④ 無線ネットワーク関連機器 728億円(同比6.0%増
5G向けの基地局通信装置が、国内の投資が落ち着いたことから減少し、グローバル出荷となる米国向け輸出も減少しました。地上系固定通信装置も国内需要は減少しましたが、輸出は海外市場の5Gインフラ構築に向けて増加しました。衛星系固定通信装置は国内需要と輸出とも大幅に増加しました。このため、無線ネットワーク関連機器全体では同比で増加しました。

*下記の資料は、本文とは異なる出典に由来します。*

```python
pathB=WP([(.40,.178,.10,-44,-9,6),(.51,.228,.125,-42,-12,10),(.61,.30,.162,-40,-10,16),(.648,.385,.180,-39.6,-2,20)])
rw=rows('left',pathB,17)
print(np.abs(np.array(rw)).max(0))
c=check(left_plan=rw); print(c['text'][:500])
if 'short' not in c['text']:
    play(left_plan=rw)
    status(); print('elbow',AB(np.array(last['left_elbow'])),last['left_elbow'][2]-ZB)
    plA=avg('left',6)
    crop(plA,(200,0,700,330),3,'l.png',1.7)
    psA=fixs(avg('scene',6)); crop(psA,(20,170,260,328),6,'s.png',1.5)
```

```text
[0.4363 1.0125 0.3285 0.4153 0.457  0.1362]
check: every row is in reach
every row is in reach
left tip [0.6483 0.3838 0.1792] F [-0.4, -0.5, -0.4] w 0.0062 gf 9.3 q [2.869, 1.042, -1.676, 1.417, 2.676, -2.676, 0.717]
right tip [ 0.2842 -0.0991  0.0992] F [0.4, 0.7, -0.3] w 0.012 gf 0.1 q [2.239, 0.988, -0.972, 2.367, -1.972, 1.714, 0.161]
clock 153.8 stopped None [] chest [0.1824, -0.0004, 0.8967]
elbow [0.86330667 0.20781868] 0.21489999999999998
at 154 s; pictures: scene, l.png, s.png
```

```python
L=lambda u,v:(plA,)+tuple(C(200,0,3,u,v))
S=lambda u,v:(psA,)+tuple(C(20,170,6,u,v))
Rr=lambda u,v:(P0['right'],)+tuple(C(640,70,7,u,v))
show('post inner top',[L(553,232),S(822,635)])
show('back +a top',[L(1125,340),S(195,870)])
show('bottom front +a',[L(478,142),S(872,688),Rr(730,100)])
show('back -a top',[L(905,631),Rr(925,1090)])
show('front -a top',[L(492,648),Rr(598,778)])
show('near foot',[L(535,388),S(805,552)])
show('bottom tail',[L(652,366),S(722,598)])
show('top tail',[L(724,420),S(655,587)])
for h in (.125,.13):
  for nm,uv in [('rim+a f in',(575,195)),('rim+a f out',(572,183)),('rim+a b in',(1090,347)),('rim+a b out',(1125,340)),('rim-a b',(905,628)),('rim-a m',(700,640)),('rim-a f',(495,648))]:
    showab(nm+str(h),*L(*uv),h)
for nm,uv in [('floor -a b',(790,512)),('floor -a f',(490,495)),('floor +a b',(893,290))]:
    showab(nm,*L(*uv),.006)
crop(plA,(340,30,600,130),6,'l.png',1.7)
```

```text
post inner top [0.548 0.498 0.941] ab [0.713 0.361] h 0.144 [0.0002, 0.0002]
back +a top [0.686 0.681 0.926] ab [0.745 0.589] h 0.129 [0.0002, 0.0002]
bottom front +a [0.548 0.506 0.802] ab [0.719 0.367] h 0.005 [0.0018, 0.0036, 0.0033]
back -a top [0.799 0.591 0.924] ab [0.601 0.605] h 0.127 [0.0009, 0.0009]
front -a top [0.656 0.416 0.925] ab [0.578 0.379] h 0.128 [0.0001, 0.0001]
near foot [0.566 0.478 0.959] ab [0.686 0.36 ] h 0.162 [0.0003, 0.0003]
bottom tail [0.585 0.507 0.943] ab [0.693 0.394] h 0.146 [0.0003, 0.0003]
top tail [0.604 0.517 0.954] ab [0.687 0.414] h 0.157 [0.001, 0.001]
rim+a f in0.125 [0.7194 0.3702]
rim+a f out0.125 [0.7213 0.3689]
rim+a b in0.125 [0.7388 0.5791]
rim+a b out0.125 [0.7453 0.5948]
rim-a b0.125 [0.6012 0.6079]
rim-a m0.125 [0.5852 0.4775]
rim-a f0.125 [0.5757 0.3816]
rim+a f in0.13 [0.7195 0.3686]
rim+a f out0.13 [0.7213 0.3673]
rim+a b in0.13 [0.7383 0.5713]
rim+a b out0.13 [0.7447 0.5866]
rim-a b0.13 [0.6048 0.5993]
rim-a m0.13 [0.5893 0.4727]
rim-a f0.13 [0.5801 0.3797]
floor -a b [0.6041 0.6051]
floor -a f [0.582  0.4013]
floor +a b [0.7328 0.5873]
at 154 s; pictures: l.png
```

⑤ その他ネットワーク関連機器 87億円(同比18.7%増
LANスイッチは、半導体などの部品不足の影響があり減少しました。一方でルーターは、データセンターなどに向けたインフラの高速化需要で増加しました。このため、その他ネットワーク関連機器全体では同比で増加しました。

⑥ 通信機器用部品 67億円(同29.8%減

【補足】国内生産動向での携帯電話の動向

III.国内生産動向(経済産業省「生産動態統計調査」)において、比較的大きな実績値をもつ「携帯電話」が、2021年度4Qから秘匿となったため、推定した結果を図表に追記し、その差異を把握しました。

推定方法は、CIAJ受注出荷統計での携帯電話実績の比率を参照し、同様の傾向になると仮定して、生産額の2021年度1~3月分、2022年度4~6月分を推定しました(緑色のセル)。

また、前年同期比は携帯電話分を除外して算出していたものから、携帯電話分を含めて算出し直しています。